Target A Basket Case As Officeworks, KMart & Bunnings Deliver Growth
Target is still struggling while Bunnings, Officeworks and Kmart delivering growth for Wesfarmers.
Earlier today the big retail group who sold out of Coles for $1.01 Billion reported that revenue at Bunnings increased 5.3% Kmart grew by 7.6% while Officeworks revenues grew by 11%, revenues at Target who have also been hit by staff underpayment claims slumped 7.6%.
Managing Director Rob Scott said the result was underpinned by the strong performance of the Group’s largest businesses in Bunnings and Kmart and Officeworks.
Revenue for Bunnings increased 5.3 per cent to $7,276 million for the half, with earnings increasing 3.1 per cent to $961 million. Excluding the net contribution from property, earnings increased 4.3 per cent on the previous corresponding period.
“Solid earnings growth was achieved despite a lower net property contribution due to fewer property sales, underpinned by an ongoing focus on store cost control and continued growth in consumer and commercial markets across all major trading regions and in all product categories,” Mr Scott said.
“Bunnings continued to execute its strategic agenda and made significant improvements to the in-store and online customer experience during the period, including range expansion, the rollout of click and collect in Australia and the launch of Bunnings’ online marketplace in November 2019, Bunnings MarketLink.”
Kmart Group revenue increased 7.6 per cent to $4,990 million for the half. Kmart sales increased $241 million, more than offsetting a sales decline of $67 million in Target.
Earnings for the division of $345 million were 9.9 per cent lower than the prior corresponding period. Excluding a provision for one-off payroll remediation costs recognised in Target during the half, earnings of $354 million were 7.6 per cent lower than the prior corresponding period. The results for the half include Catch from 12 August 2019.
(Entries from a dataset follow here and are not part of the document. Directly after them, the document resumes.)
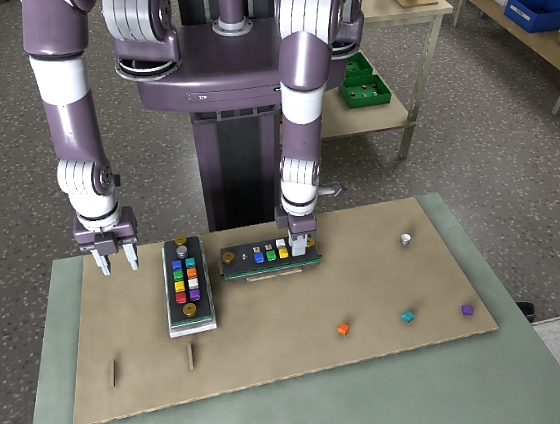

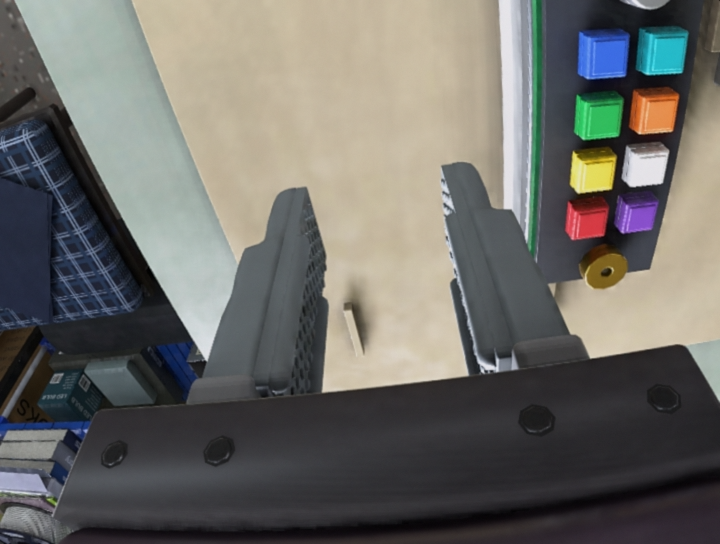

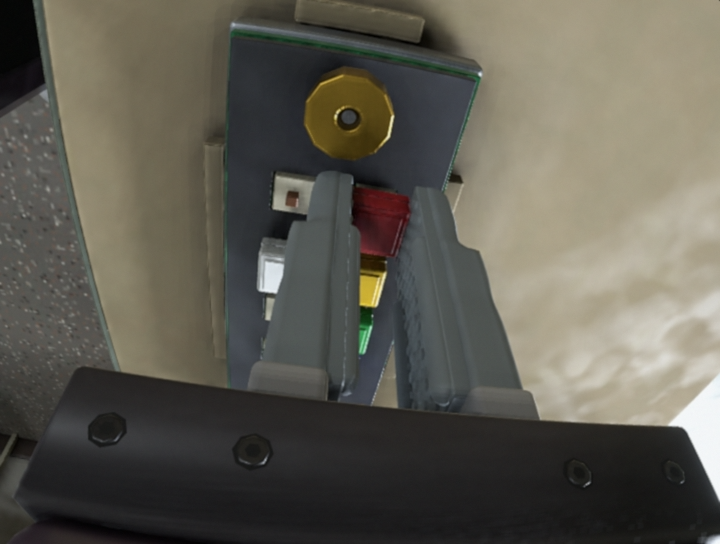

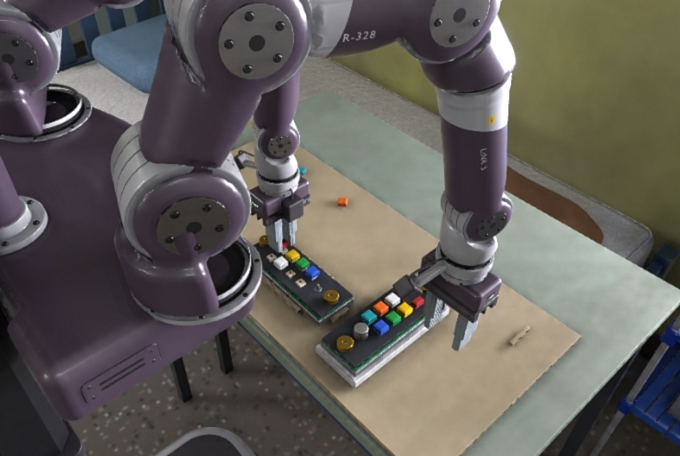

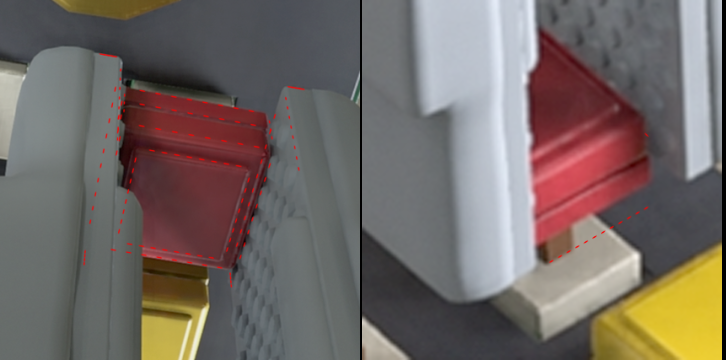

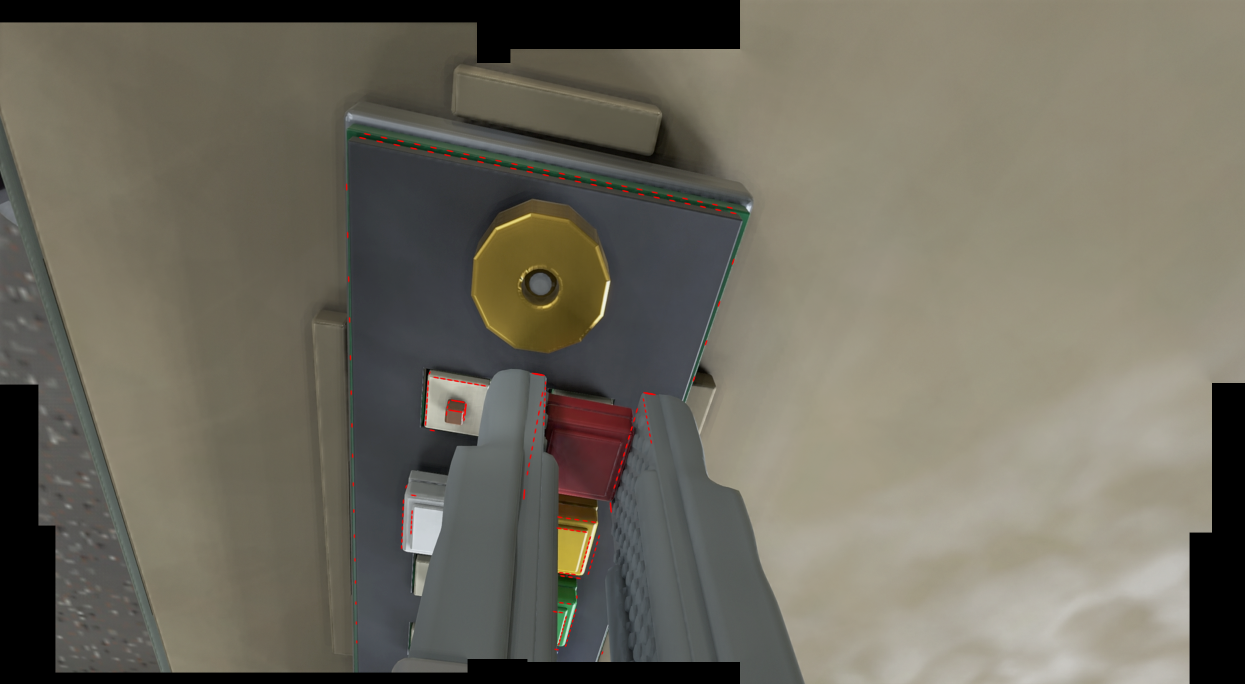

“Following strong sales growth, Kmart’s earnings increased compared to the prior corresponding period despite unfavourable foreign exchange rate impacts and higher team member wages,” Mr Scott said. “Earnings growth was underpinned by a continued focus on lowest price positioning, strong operational execution and an enhanced product range delivering growth across all categories.
“While Target remained profitable, earnings were below expectations and decreased significantly ($67M) compared to the prior corresponding period due to a reduction in customer transactions and poor performance in key apparel categories.
“While Target remained profitable, earnings were below expectations and decreased significantly compared to the prior corresponding period due to a reduction in customer transactions and poor performance in key apparel categories” Scott said.
“Kmart Group continued to invest in technology and digital capabilities throughout the half. The acquisition of Catch has strengthened the digital expertise in the Kmart Group and will help drive improvements in online execution and innovation.” he added.
Officeworks’ revenue increased 11.9 per cent to $1,231 million, with earnings of $79 million up 3.9 per cent on the prior corresponding period. “Strong revenue growth was delivered in both stores and online as a result of continued investment in the customer experience, with pleasing momentum maintained in the business-to-business segment,” Mr Scott said. “Earnings growth was impacted by continued price investment and higher sales of lower-margin products.”